Особое место в описании собора должны занимать прозвища, которые, надо сказать, выдумывались не без фантазии. Здесь мы вспомним про специфическую речь, которая была неотделимой составляющей общей культуры собраний. Ее синтезировали из нецензурной брани, местами даже перебарщивая с ней, и языка офень – торговцев вразнос. Поэтому прозвища иерархов собора заставляют краснеть, читая исторические документы. Складывается очень справедливое впечатление, что этот антикультурный проект Петра Алексеевича Романова был одной сплошной пьяной оргией. Пьянство меж собой соборяне аллегорически именовали Ивашкой Хмельницким. Разврат же – Еремкой. Обряд анафемы также переименовали: вместо «анафемствовать» говорили «еб*матствовать».
Сам монарх в своей креатуре носил скромный сан протодьякона. Памятуя о любви самодержца к централизации и структурализации, ничуть не странным для нас будет читать подробный устав, регламентировавший порядок функционирования Всешутейшего собора. Устав писался как серьезная государственная бумага, с большой правовой грамотностью и пристрастием. Василий Осипович Ключевский, размышляя над тем, как веселились петровские подданные, пишет, что «еще хуже были увеселения, тоже штатные и непристойные до цинизма. Трудно сказать, что было причиной этого, потребность ли в грязном рассеянии после черной работы или непривычка обдумывать свои поступки. Петр старался облечь свой разгул с сотрудниками в канцелярские формы, сделать его постоянным учреждением».
Скрупулезно описывались чины избрания и поставления папы, порядок рукоположения на тот или иной сан. Определяющей заповедью было пьянство: под строжайший запрет попал трезвый сон. Выбрав своей целью моление Бахусу и прославление Бахуса, собор подчинялся строгой концепции пьянодействия, «служения Бахусу и честнаго обхождения с крепкими напитками». Строгий порядок контролировал одежды пьющих, образ верной молитвы алкоголю, песнопения. В структуру этой маргинальной организации входили даже женщины: Дарья Гавриловна Ржевская до 1717 года была главной в женской иерархии, нося титул «княжны-игуменьи». Ей на смену пришла Анастасия Петровна Голицына. На ступень ниже стояли «архиигуменьи», затем «игуменьи», «диаконисы» и «монахуйни» («монахини»). Жены «служителей Бахуса» также становились участницами пьяных оргий.

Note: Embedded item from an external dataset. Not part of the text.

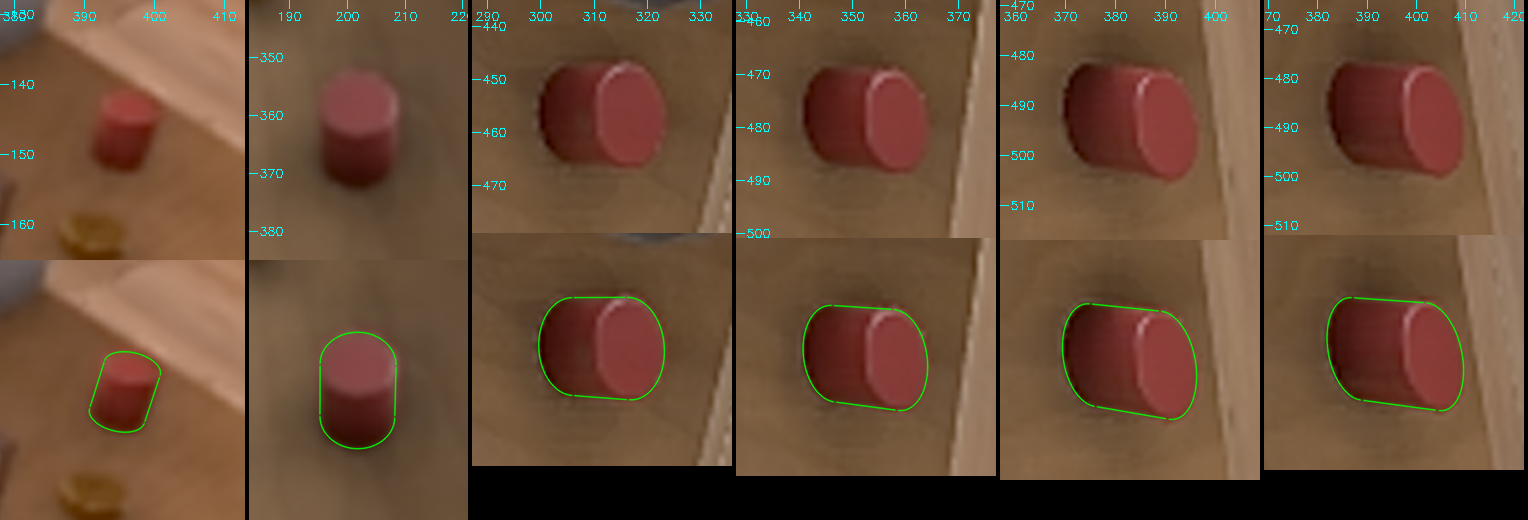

Инициация напоминала обряд древней церкви: оглашенного в процессе «крещения» спрашивали издевательски «Пиеши ли?» взамен «Веруеши ли?» Трезвенники же, объявляемые размножающими ереси, лишались возможности посещать кабаки по всей империи. Анафема ждала «мудрствующих еретиков-пьяноборцев». В. О. Ключевский делал по сумме этих образов такой вывод: «Одним словом, это была неприличнейшая пародия церковной иерархии и церковного богослужения, казавшаяся набожным людям пагубой души, как бы вероотступлением, противление коему – путь к венцу мученическому».